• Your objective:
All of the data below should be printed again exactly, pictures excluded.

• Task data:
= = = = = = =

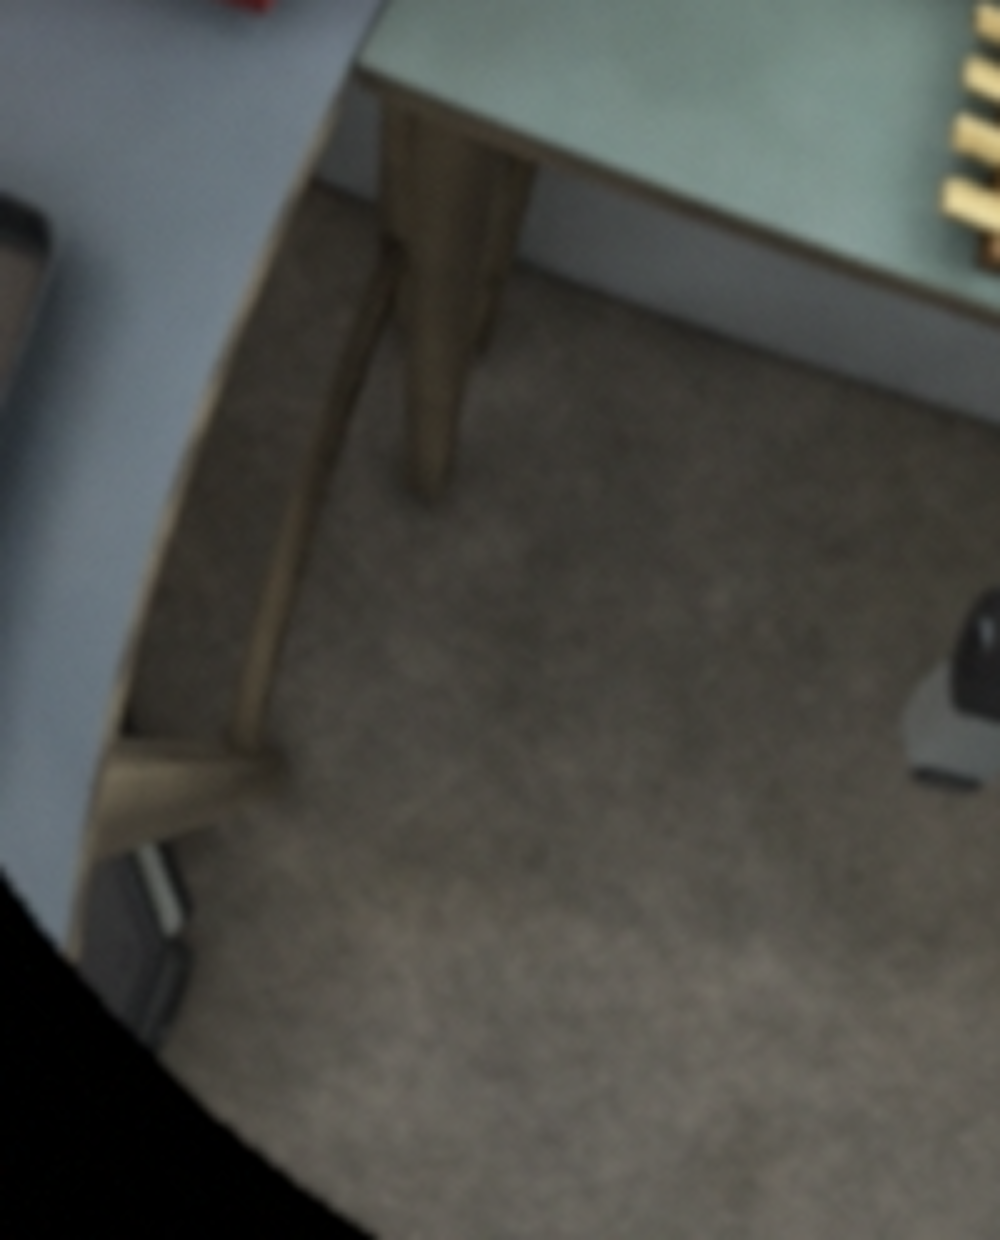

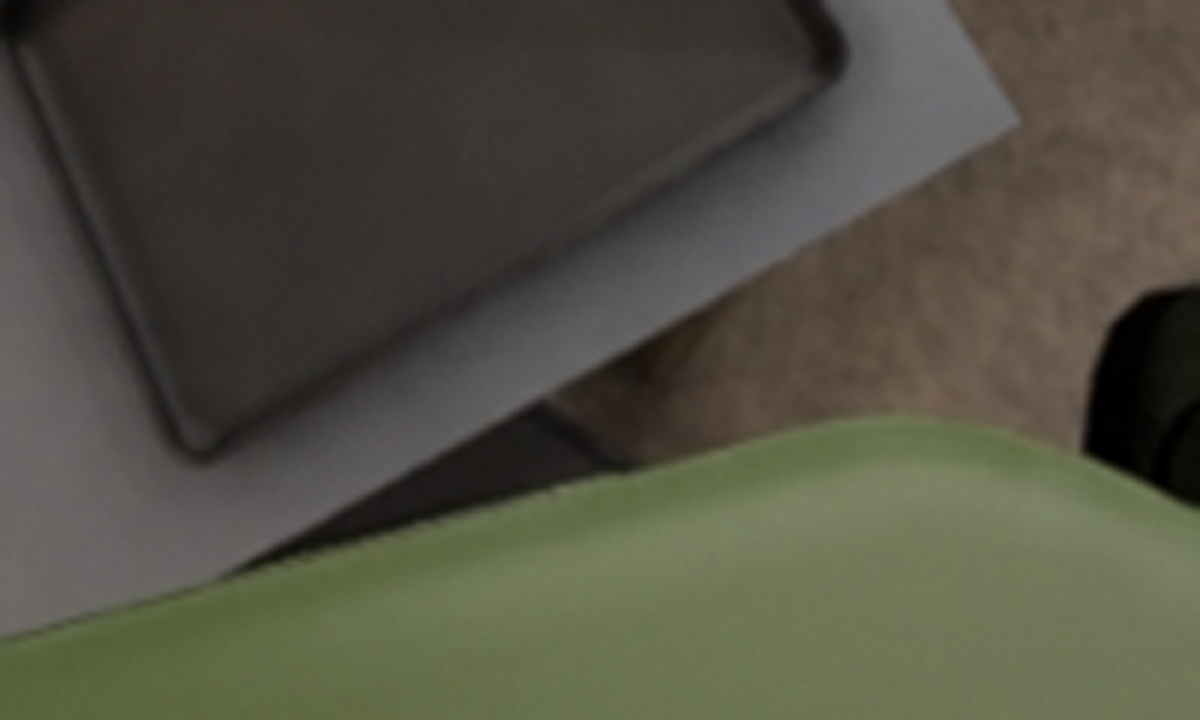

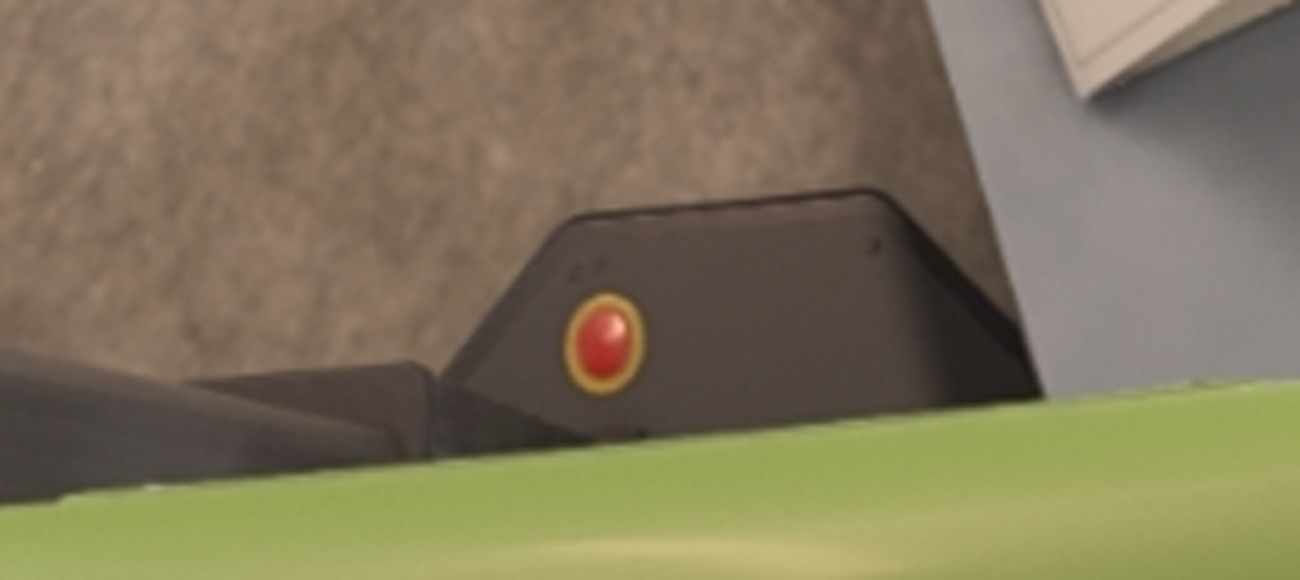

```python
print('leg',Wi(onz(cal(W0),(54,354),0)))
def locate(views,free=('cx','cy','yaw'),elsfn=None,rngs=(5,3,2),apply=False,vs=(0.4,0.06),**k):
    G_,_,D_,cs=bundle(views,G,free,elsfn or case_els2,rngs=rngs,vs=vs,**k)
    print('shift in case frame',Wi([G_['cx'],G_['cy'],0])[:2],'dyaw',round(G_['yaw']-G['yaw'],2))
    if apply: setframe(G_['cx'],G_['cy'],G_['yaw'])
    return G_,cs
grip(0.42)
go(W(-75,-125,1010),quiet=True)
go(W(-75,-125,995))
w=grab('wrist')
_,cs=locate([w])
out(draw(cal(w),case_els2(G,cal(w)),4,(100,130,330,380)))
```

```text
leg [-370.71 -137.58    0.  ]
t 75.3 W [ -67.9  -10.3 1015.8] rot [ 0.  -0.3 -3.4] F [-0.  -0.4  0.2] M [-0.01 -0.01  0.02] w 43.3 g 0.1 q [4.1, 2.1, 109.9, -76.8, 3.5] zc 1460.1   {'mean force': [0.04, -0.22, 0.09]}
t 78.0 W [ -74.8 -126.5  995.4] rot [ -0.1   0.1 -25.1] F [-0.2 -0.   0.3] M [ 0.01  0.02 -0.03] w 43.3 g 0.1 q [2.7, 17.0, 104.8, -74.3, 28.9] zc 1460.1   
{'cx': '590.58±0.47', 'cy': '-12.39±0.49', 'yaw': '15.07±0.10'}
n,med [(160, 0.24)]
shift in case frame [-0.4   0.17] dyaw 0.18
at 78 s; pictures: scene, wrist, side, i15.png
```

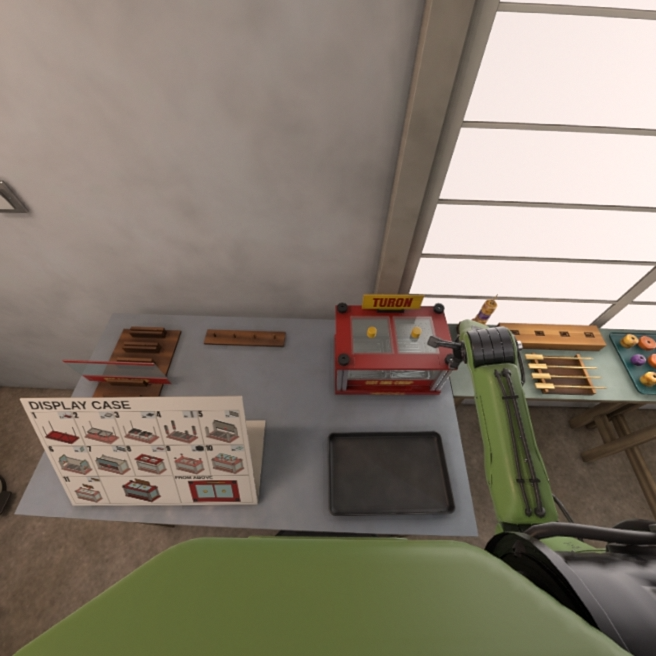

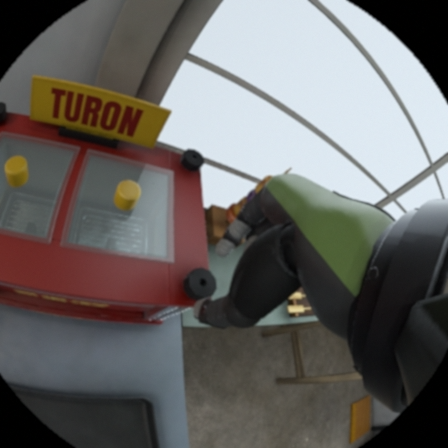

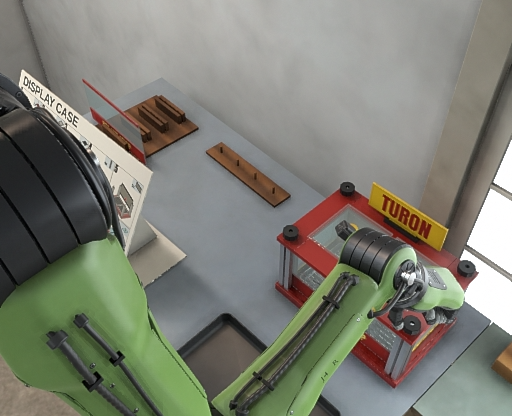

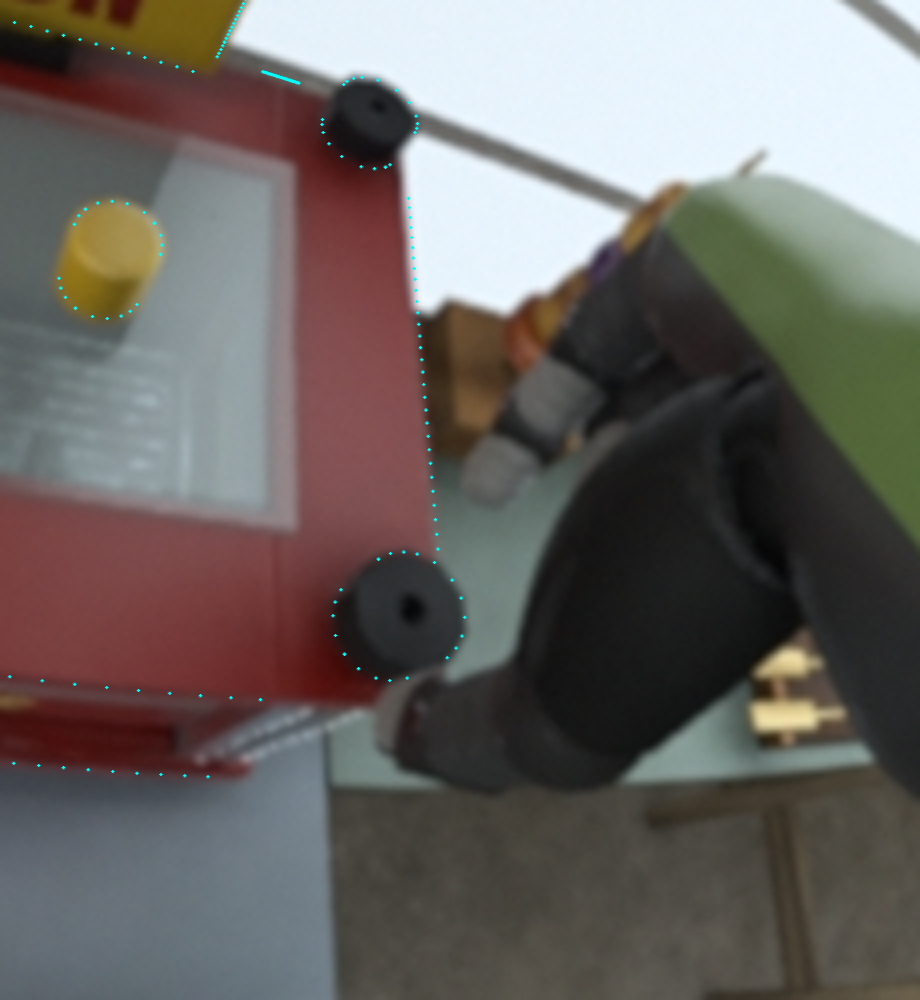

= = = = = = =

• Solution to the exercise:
```python
print('leg',Wi(onz(cal(W0),(54,354),0)))
def locate(views,free=('cx','cy','yaw'),elsfn=None,rngs=(5,3,2),apply=False,vs=(0.4,0.06),**k):
    G_,_,D_,cs=bundle(views,G,free,elsfn or case_els2,rngs=rngs,vs=vs,**k)
    print('shift in case frame',Wi([G_['cx'],G_['cy'],0])[:2],'dyaw',round(G_['yaw']-G['yaw'],2))
    if apply: setframe(G_['cx'],G_['cy'],G_['yaw'])
    return G_,cs
grip(0.42)
go(W(-75,-125,1010),quiet=True)
go(W(-75,-125,995))
w=grab('wrist')
_,cs=locate([w])
out(draw(cal(w),case_els2(G,cal(w)),4,(100,130,330,380)))
```

```text
leg [-370.71 -137.58    0.  ]
t 75.3 W [ -67.9  -10.3 1015.8] rot [ 0.  -0.3 -3.4] F [-0.  -0.4  0.2] M [-0.01 -0.01  0.02] w 43.3 g 0.1 q [4.1, 2.1, 109.9, -76.8, 3.5] zc 1460.1   {'mean force': [0.04, -0.22, 0.09]}
t 78.0 W [ -74.8 -126.5  995.4] rot [ -0.1   0.1 -25.1] F [-0.2 -0.   0.3] M [ 0.01  0.02 -0.03] w 43.3 g 0.1 q [2.7, 17.0, 104.8, -74.3, 28.9] zc 1460.1   
{'cx': '590.58±0.47', 'cy': '-12.39±0.49', 'yaw': '15.07±0.10'}
n,med [(160, 0.24)]
shift in case frame [-0.4   0.17] dyaw 0.18
at 78 s; pictures: scene, wrist, side, i15.png
```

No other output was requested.